FD's ABC -> DEF, BC -> E, C ->B.

Now through the split rule we can write the functional dependencies given above is :-

ABC -> D, ABC -> E, ABC -> F, BC -> E, C -> B.

Now take the decomposition given above

R1(A, B, C, D, F)

FD's {ABC -> D, ABC -> F, ABC -> BC (Trivial functional dependency )}

R2(B, C, E)

FD's {BC -> E, C -> B}

Now let's check dependencies preserving:-

ABC -> D, ABC -> F, BC -> E, C -> B (these are present in the decomposition)

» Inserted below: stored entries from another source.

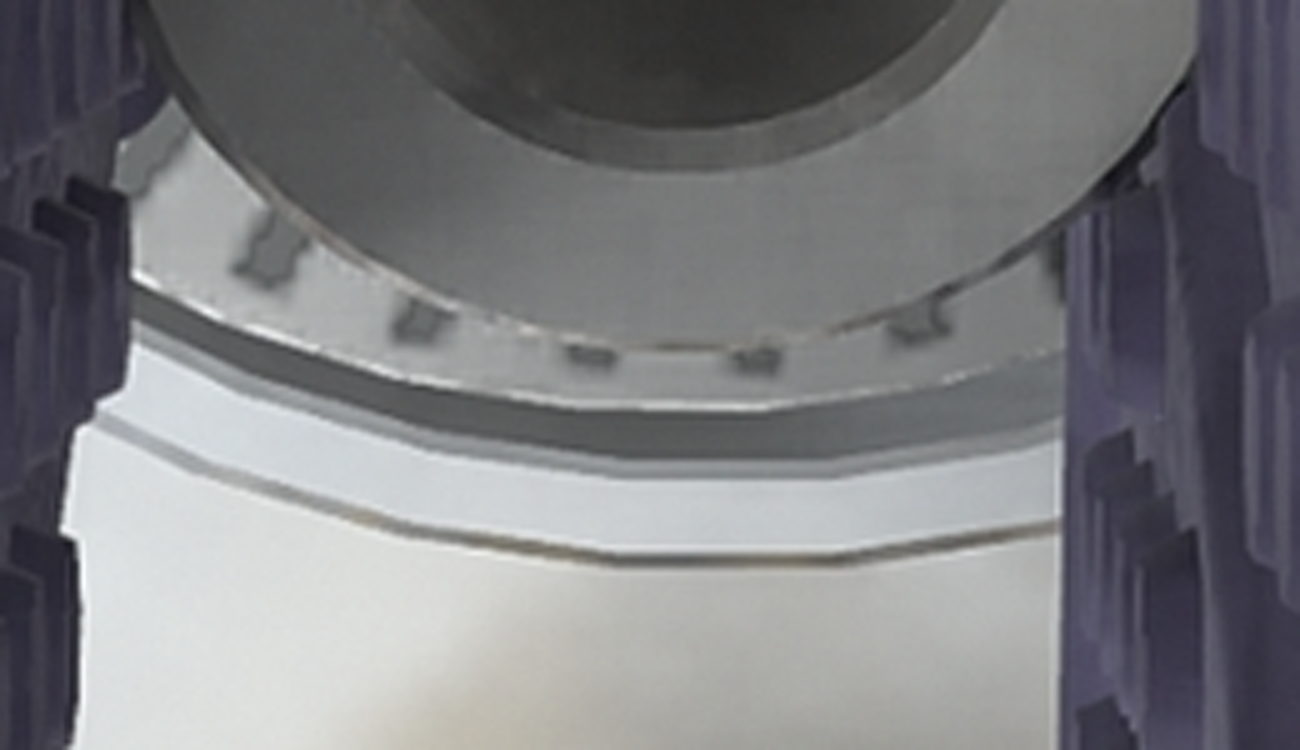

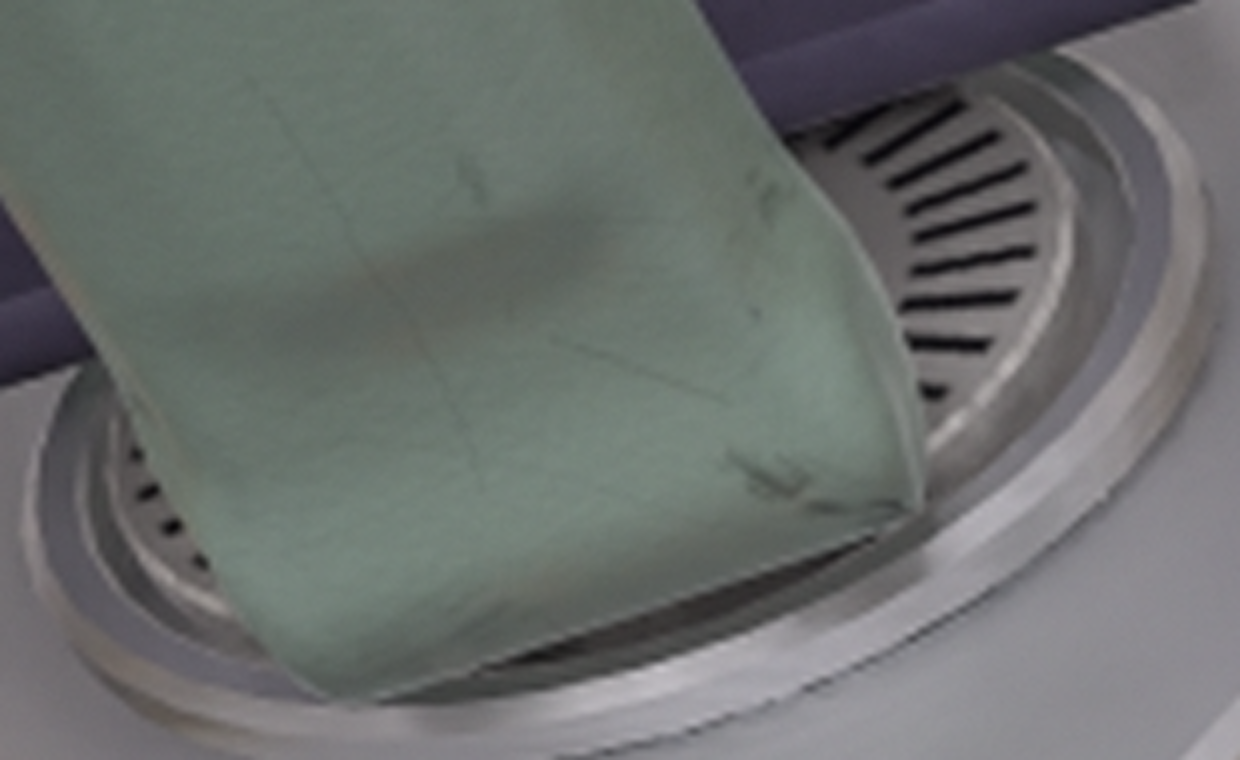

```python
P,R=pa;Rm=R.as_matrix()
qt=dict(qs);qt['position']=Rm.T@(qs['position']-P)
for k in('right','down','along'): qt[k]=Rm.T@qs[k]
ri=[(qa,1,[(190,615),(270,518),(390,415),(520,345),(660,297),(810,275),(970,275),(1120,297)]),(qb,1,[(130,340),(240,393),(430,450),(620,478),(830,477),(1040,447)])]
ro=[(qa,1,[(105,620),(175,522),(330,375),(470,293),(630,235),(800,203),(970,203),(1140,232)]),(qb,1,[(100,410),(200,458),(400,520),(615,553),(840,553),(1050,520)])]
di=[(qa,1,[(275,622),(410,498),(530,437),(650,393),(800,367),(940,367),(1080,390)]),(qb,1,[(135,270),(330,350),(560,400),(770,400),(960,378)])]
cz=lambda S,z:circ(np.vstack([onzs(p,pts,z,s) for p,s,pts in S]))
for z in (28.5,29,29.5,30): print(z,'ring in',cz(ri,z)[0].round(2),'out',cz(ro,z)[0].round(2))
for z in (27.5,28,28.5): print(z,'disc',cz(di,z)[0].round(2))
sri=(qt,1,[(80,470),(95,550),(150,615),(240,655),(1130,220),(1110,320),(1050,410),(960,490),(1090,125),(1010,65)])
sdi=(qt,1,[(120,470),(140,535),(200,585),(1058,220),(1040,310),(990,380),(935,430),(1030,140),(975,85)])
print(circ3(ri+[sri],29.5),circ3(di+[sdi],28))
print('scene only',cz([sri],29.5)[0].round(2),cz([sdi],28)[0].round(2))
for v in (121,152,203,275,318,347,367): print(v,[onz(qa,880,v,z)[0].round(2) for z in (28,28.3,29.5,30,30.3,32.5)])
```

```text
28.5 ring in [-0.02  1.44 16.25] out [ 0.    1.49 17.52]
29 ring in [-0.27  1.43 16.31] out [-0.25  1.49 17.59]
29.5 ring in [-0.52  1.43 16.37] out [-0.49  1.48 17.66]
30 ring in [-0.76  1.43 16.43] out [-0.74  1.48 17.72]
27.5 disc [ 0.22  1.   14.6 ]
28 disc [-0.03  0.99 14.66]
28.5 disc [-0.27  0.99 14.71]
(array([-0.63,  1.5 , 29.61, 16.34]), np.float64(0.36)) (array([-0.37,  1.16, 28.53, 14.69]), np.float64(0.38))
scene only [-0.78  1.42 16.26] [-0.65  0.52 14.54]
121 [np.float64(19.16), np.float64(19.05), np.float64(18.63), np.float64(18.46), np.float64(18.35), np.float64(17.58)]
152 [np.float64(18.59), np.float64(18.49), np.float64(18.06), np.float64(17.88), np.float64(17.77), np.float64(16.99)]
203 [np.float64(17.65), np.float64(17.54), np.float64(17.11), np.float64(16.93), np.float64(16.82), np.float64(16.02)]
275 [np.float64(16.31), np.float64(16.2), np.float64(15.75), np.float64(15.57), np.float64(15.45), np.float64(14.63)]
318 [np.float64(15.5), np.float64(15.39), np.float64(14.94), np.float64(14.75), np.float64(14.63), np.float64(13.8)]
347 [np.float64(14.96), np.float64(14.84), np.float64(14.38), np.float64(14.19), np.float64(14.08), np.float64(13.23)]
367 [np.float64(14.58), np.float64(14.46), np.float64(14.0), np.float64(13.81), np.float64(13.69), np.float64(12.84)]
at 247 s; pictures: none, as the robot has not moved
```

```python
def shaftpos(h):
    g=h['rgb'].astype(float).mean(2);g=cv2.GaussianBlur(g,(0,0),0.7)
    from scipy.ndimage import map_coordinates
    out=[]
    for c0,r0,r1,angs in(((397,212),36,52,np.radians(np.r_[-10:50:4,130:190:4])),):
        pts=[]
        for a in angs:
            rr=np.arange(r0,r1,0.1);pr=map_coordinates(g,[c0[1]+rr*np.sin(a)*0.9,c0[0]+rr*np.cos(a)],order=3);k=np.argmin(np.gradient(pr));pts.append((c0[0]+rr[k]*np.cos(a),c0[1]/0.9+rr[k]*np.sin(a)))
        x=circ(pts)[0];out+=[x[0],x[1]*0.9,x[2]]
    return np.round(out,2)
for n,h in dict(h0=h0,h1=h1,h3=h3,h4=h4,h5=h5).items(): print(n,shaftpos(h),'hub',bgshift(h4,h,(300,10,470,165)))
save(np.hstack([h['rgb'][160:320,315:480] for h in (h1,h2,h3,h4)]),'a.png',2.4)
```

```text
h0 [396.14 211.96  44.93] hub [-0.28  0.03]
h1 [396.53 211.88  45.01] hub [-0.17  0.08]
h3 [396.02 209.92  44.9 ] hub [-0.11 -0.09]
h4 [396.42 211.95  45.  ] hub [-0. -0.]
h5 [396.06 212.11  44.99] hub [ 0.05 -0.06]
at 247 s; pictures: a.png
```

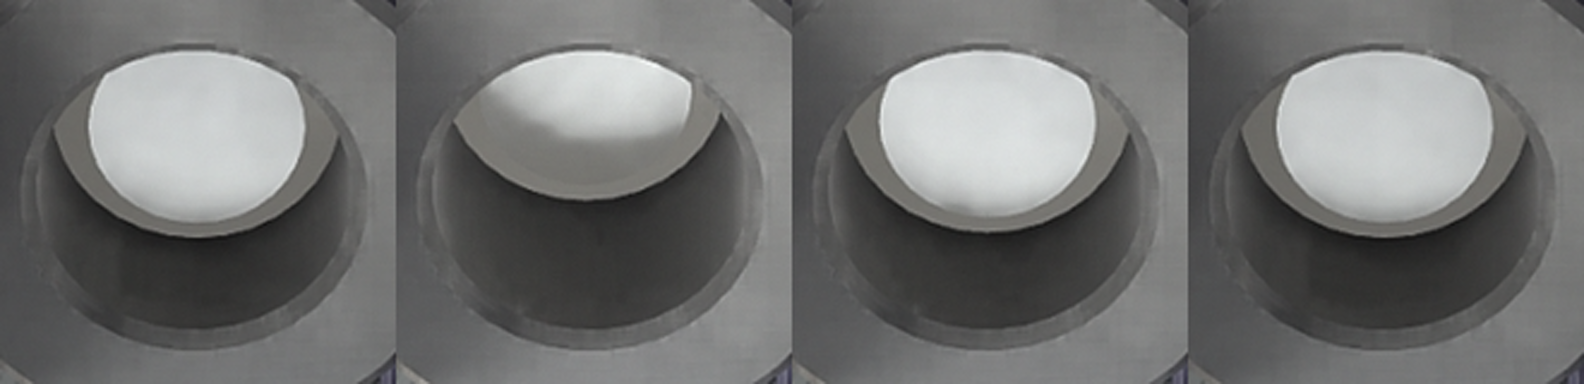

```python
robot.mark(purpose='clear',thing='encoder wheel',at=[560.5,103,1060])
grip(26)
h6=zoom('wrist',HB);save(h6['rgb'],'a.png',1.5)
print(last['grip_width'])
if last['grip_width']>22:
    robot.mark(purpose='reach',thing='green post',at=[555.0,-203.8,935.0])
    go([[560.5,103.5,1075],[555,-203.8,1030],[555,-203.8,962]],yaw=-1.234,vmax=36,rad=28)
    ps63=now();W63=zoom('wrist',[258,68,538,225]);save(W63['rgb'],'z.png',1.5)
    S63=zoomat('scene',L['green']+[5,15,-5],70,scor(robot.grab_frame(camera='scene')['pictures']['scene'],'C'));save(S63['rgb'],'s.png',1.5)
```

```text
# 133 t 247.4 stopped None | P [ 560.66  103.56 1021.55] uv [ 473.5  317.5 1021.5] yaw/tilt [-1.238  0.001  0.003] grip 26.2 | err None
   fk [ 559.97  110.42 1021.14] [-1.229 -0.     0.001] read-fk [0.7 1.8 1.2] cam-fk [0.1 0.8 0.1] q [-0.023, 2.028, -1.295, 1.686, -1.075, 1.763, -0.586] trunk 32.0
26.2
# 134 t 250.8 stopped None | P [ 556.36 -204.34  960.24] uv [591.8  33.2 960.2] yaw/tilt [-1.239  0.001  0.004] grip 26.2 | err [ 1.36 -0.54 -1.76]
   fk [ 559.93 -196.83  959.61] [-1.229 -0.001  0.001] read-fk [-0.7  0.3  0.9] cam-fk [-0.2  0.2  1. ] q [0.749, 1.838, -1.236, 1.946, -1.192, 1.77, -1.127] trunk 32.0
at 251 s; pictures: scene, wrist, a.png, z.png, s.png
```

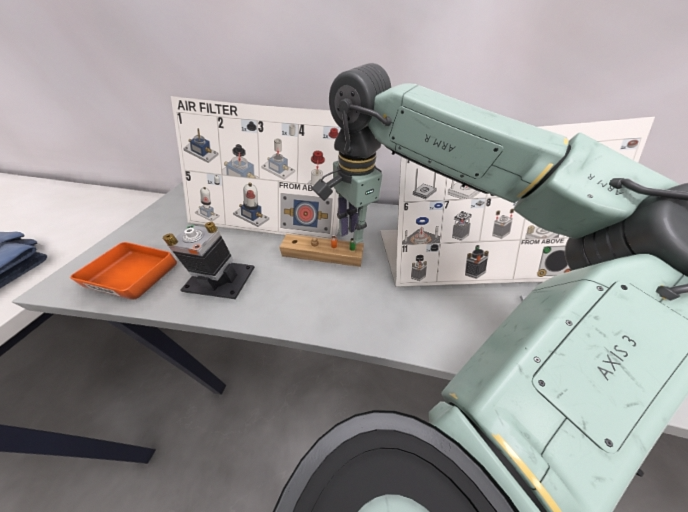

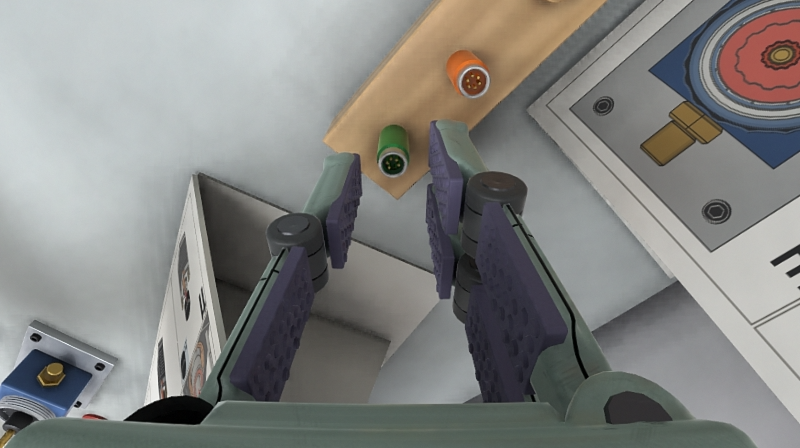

ABC -> BC and BC -> E (transitive dependency) hence ABC -> E

HENCE IT IS DEPENDENCY PRESERVING.

ii.)

R(A, B, C, D, E)

FD's ABC -> DEF, BC -> EF, EF ->B.

Now take the decomposition given above in the question.

R1(A, B, C, D, F)

FD's {ABC -> D, ABC -> F, ABC -> BC (Trivial functional dependency ), BC -> F}

R2(B, C, D, E)

now the functional dependency EF -> B, this is not satisfying because E and F are in different relations hence this is not dependency preserving decomposition.

HENCE ONLY i) IS SATISFYING DEPENDENCY PRESERVING DECOMPOSITION CONDITION.

ANS IS a) only (i)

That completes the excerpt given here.